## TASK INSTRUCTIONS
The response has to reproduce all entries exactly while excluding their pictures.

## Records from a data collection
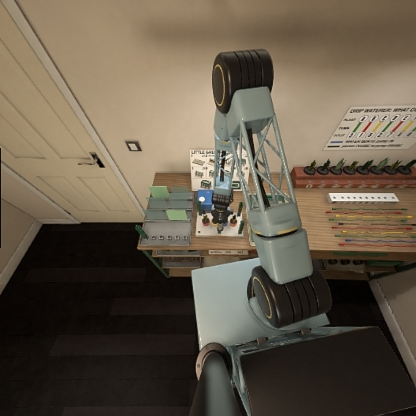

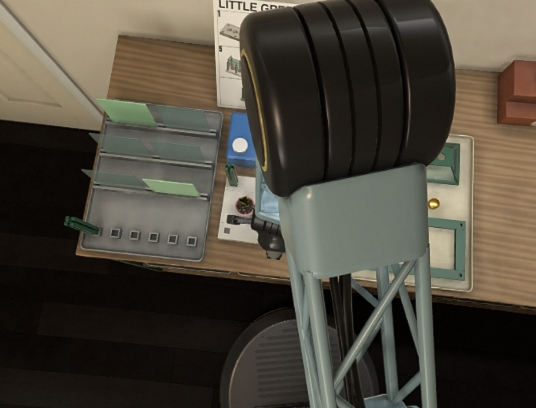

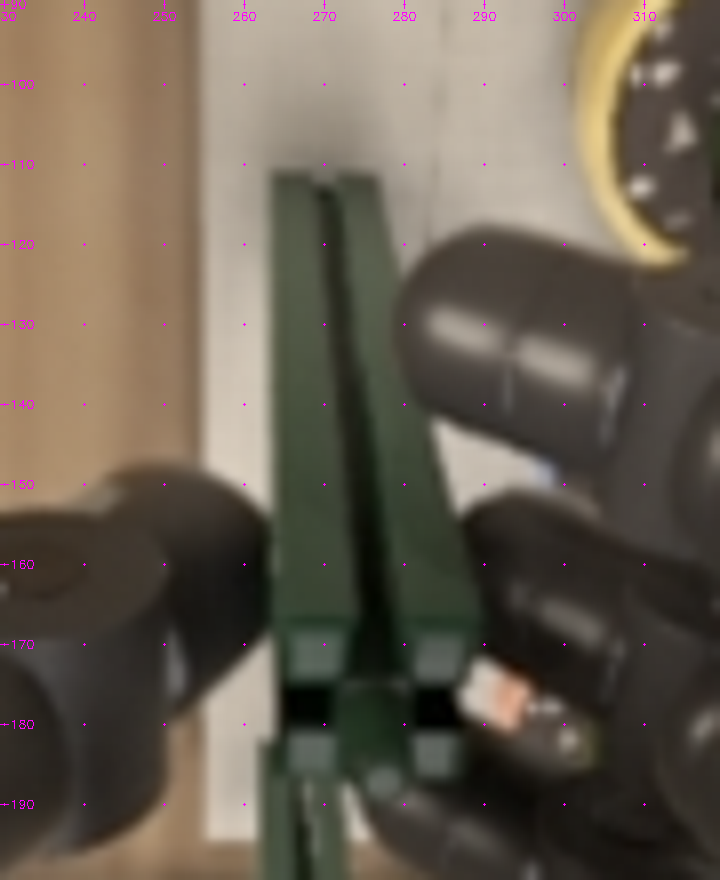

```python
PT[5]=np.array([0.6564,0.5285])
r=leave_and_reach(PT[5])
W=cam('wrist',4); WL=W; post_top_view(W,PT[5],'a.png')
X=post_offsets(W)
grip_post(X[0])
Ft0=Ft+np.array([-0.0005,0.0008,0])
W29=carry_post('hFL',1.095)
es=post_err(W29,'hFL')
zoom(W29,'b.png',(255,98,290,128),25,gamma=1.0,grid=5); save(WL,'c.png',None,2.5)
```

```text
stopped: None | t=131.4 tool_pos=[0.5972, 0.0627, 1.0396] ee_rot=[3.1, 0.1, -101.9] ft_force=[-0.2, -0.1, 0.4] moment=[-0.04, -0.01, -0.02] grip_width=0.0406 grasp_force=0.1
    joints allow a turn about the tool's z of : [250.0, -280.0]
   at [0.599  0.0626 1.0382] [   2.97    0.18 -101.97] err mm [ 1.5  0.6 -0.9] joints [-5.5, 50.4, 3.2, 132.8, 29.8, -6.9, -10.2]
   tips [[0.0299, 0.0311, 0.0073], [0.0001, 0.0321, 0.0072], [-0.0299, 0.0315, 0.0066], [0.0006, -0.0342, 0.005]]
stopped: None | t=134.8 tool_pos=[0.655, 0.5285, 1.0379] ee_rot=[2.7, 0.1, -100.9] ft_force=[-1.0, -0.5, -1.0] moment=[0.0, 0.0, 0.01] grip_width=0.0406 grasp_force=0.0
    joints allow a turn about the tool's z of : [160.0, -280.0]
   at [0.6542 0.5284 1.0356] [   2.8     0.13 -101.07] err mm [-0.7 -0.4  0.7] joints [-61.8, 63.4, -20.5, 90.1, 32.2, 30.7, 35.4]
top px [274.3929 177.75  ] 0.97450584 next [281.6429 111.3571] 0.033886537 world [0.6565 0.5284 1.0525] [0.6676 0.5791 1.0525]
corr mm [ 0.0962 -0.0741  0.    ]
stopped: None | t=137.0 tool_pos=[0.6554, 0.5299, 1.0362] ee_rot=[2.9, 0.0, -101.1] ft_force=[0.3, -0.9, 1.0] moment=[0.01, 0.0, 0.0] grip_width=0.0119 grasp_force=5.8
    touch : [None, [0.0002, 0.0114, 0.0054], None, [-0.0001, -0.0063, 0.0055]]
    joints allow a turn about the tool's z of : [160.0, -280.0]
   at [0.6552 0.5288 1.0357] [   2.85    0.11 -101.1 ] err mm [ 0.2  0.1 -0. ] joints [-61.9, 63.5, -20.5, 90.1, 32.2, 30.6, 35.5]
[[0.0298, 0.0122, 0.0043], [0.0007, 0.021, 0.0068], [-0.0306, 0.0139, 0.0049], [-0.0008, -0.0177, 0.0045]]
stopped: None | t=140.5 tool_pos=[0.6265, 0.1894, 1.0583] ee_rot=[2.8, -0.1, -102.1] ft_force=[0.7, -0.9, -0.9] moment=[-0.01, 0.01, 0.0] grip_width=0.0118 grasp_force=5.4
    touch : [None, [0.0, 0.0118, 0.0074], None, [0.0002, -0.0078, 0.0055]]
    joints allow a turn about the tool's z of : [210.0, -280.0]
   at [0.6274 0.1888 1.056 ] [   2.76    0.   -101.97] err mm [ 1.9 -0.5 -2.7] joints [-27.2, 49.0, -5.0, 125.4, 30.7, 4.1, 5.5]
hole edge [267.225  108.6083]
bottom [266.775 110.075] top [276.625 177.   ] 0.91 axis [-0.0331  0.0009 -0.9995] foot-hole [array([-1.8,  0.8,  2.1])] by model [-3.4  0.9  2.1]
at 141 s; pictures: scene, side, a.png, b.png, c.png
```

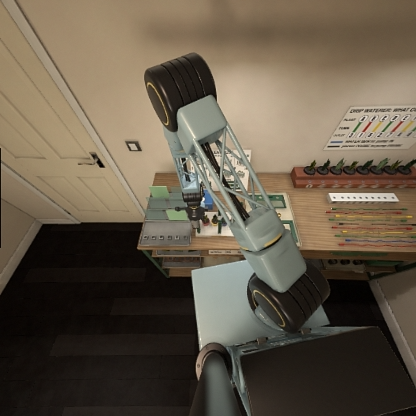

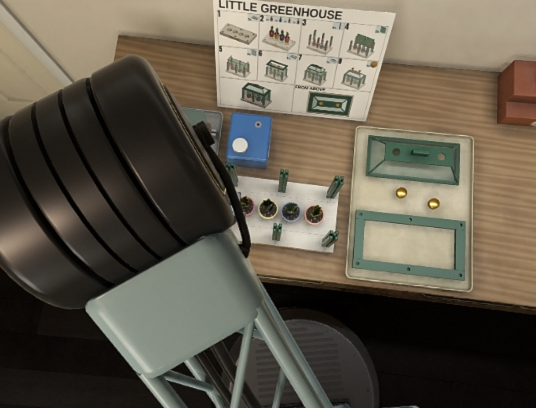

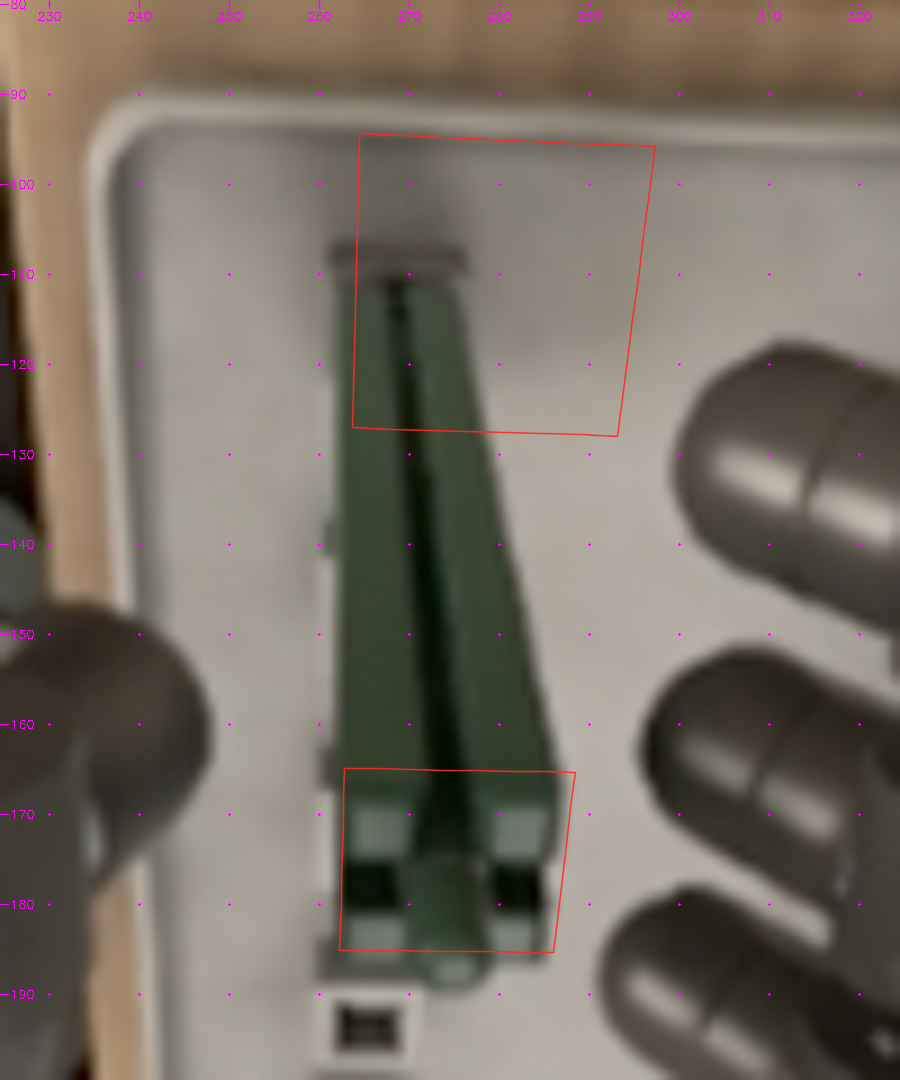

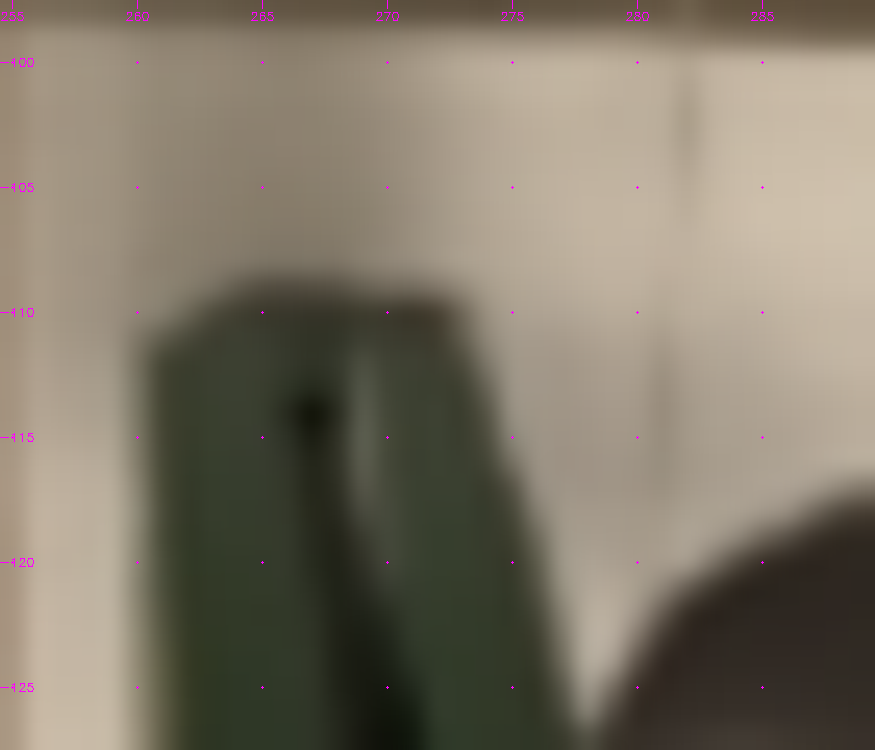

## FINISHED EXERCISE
```python
PT[5]=np.array([0.6564,0.5285])
r=leave_and_reach(PT[5])
W=cam('wrist',4); WL=W; post_top_view(W,PT[5],'a.png')
X=post_offsets(W)
grip_post(X[0])
Ft0=Ft+np.array([-0.0005,0.0008,0])
W29=carry_post('hFL',1.095)
es=post_err(W29,'hFL')
zoom(W29,'b.png',(255,98,290,128),25,gamma=1.0,grid=5); save(WL,'c.png',None,2.5)
```

```text
stopped: None | t=131.4 tool_pos=[0.5972, 0.0627, 1.0396] ee_rot=[3.1, 0.1, -101.9] ft_force=[-0.2, -0.1, 0.4] moment=[-0.04, -0.01, -0.02] grip_width=0.0406 grasp_force=0.1
    joints allow a turn about the tool's z of : [250.0, -280.0]
   at [0.599  0.0626 1.0382] [   2.97    0.18 -101.97] err mm [ 1.5  0.6 -0.9] joints [-5.5, 50.4, 3.2, 132.8, 29.8, -6.9, -10.2]
   tips [[0.0299, 0.0311, 0.0073], [0.0001, 0.0321, 0.0072], [-0.0299, 0.0315, 0.0066], [0.0006, -0.0342, 0.005]]
stopped: None | t=134.8 tool_pos=[0.655, 0.5285, 1.0379] ee_rot=[2.7, 0.1, -100.9] ft_force=[-1.0, -0.5, -1.0] moment=[0.0, 0.0, 0.01] grip_width=0.0406 grasp_force=0.0
    joints allow a turn about the tool's z of : [160.0, -280.0]
   at [0.6542 0.5284 1.0356] [   2.8     0.13 -101.07] err mm [-0.7 -0.4  0.7] joints [-61.8, 63.4, -20.5, 90.1, 32.2, 30.7, 35.4]
top px [274.3929 177.75  ] 0.97450584 next [281.6429 111.3571] 0.033886537 world [0.6565 0.5284 1.0525] [0.6676 0.5791 1.0525]
corr mm [ 0.0962 -0.0741  0.    ]
stopped: None | t=137.0 tool_pos=[0.6554, 0.5299, 1.0362] ee_rot=[2.9, 0.0, -101.1] ft_force=[0.3, -0.9, 1.0] moment=[0.01, 0.0, 0.0] grip_width=0.0119 grasp_force=5.8
    touch : [None, [0.0002, 0.0114, 0.0054], None, [-0.0001, -0.0063, 0.0055]]
    joints allow a turn about the tool's z of : [160.0, -280.0]
   at [0.6552 0.5288 1.0357] [   2.85    0.11 -101.1 ] err mm [ 0.2  0.1 -0. ] joints [-61.9, 63.5, -20.5, 90.1, 32.2, 30.6, 35.5]
[[0.0298, 0.0122, 0.0043], [0.0007, 0.021, 0.0068], [-0.0306, 0.0139, 0.0049], [-0.0008, -0.0177, 0.0045]]
stopped: None | t=140.5 tool_pos=[0.6265, 0.1894, 1.0583] ee_rot=[2.8, -0.1, -102.1] ft_force=[0.7, -0.9, -0.9] moment=[-0.01, 0.01, 0.0] grip_width=0.0118 grasp_force=5.4
    touch : [None, [0.0, 0.0118, 0.0074], None, [0.0002, -0.0078, 0.0055]]
    joints allow a turn about the tool's z of : [210.0, -280.0]
   at [0.6274 0.1888 1.056 ] [   2.76    0.   -101.97] err mm [ 1.9 -0.5 -2.7] joints [-27.2, 49.0, -5.0, 125.4, 30.7, 4.1, 5.5]
hole edge [267.225  108.6083]
bottom [266.775 110.075] top [276.625 177.   ] 0.91 axis [-0.0331  0.0009 -0.9995] foot-hole [array([-1.8,  0.8,  2.1])] by model [-3.4  0.9  2.1]
at 141 s; pictures: scene, side, a.png, b.png, c.png
```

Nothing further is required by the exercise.